The world seems to agree on its perfection: After Hours is one of the past year’s biggest commercial smashes, by late August raking in 1.5 million album-equivalent units in the U.S. alone, according to Alpha Data, the company that powers the Rolling Stone charts. His chart-topping, Eighties-pop-inspired single “Blinding Lights” has been a fixture on the Rolling Stone Top 100 Songs chart since its release, and it’s reigned for months as one of the biggest songs on TikTok, the viral-video app that has become integral to pop success over the past two years. The song even spawned its own dance challenge, involving synchronized aerobic moves meant only for the very-coordinated. (Like many other 30-year-olds, Tesfaye says he will probably never learn the “Blinding Lights” dance.)

“We work really hard, like everyone else, to maintain that mystique and maintain our original sound, and still cross over and bring it with us,” he says. “Sometimes, your fucking stars just line up.”

Still, there’s a touch of frustration in his voice as he explains why After Hours’ runaway success hasn’t felt quite the same as what he experienced with 2015’s Beauty Behind the Madness — his first true pop blockbuster, driven by the Max Martin-produced single “Can’t Feel My Face” — or 2016’s Starboy, when he teamed up with Daft Punk for an experimental pop journey. “I’ve been cooped up here for the last four months,” Tesfaye adds. “Usually you go to a club or you go driving. You hear [your music] on the radio. I really haven’t been able to enjoy the fruits of my labor.”

Two years ago, Tesfaye released a surprise EP, My Dear Melancholy, that came across as a particularly dark project even by his standards, full of moody meditations that sounded like breakup songs. He headlined Coachella and began writing songs for his next full-length album. Then he decided to step on the brakes.

“I took time to live, and to live in New York,” he says. He’d always dreamed of living there, romanticizing the city his entire life. It felt even more special to give New York a try after years of being in the spotlight. On his After Hours track “Escape from LA,” he says his West Coast home base “will be the end of me.” New York was Tesfaye’s excuse to take a vacation from being the Weeknd, renting a TriBeCa penthouse and living off of the celebrity grid, for the kind of paparazzi-free privacy that’s more difficult in Los Angeles.

“I got to be a normal person — go to coffee shops, write, meet new people at the bar or in the streets, make new friendships,” he says wistfully. “I felt more normal in New York than I’ll ever do anywhere else.”

Instead of continuing work on the LP he’d started writing, he detoured and wrote a secretive screenplay that he refuses to discuss in detail — just one of several such projects he’s begun dreaming up since. “I can’t talk about it too much yet,” he says. “I really want it to be official.”

Tesfaye’s love of the movies has always been a big presence in his music, videos, and tours. In the visuals for After Hours, he references everything from Martin Scorsese’s dark 1985 comedy of the same name to Terry Gilliam’s 1998 adaptation of Hunter S. Thompson’s Fear and Loathing in Las Vegas to Roman Polanski’s Chinatown — all films that feature characters who get lost in their own lurid odysseys of sin, deceit, and excess.

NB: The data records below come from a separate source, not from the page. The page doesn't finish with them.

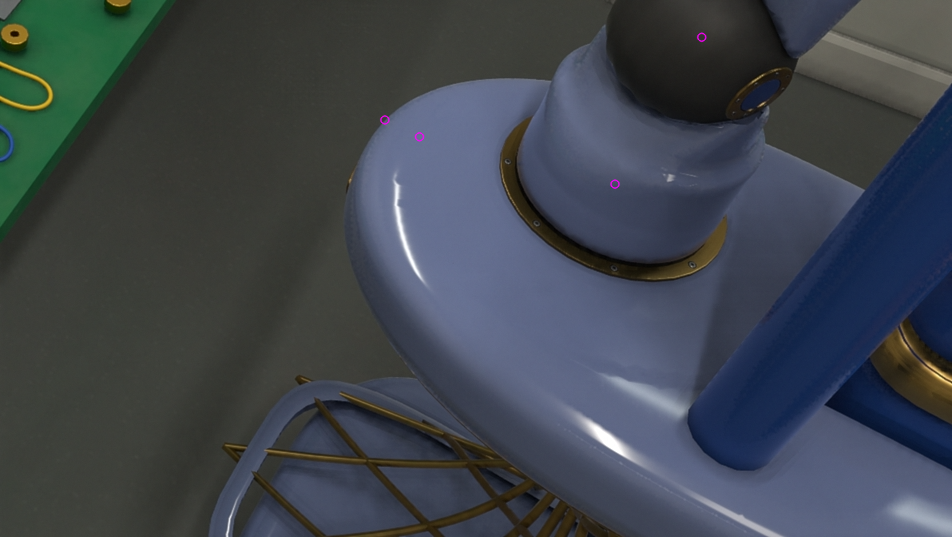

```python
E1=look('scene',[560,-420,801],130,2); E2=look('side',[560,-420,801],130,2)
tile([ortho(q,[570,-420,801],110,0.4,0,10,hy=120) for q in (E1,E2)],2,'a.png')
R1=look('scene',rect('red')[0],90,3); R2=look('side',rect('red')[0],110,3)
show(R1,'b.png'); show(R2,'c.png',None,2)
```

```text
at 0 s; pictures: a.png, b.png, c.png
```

In the middle of writing After Hours, he got a taste of what it’s like to be on someone else’s set when the Safdie brothers recruited him for a small part in 2019’s Uncut Gems, the buzzy, Oscar-robbed Adam Sandler action flick about a Diamond District jeweler with a gambling problem. Tesfaye played the 2010 version of himself: an enigmatic R&B singer on the rise whose backstage flirtation with the jeweler’s mistress prompts an onscreen fight between Tesfaye and Sandler. “After the fight, he would ask me if I was OK, and vice versa,” the singer says. “He was like an uncle. He’s a really caring guy.”

The real-life process of growing from the budding artist he plays in Uncut Gems to one of the world’s biggest pop stars hasn’t left much space for Tesfaye’s big-screen dreams. “This is my first time even opening up to anything, because I had to spend the last decade invested in this project, the Weeknd,” he says. “It really does consume me, so I’ve learned to step away from it a little bit, to miss it a little bit.”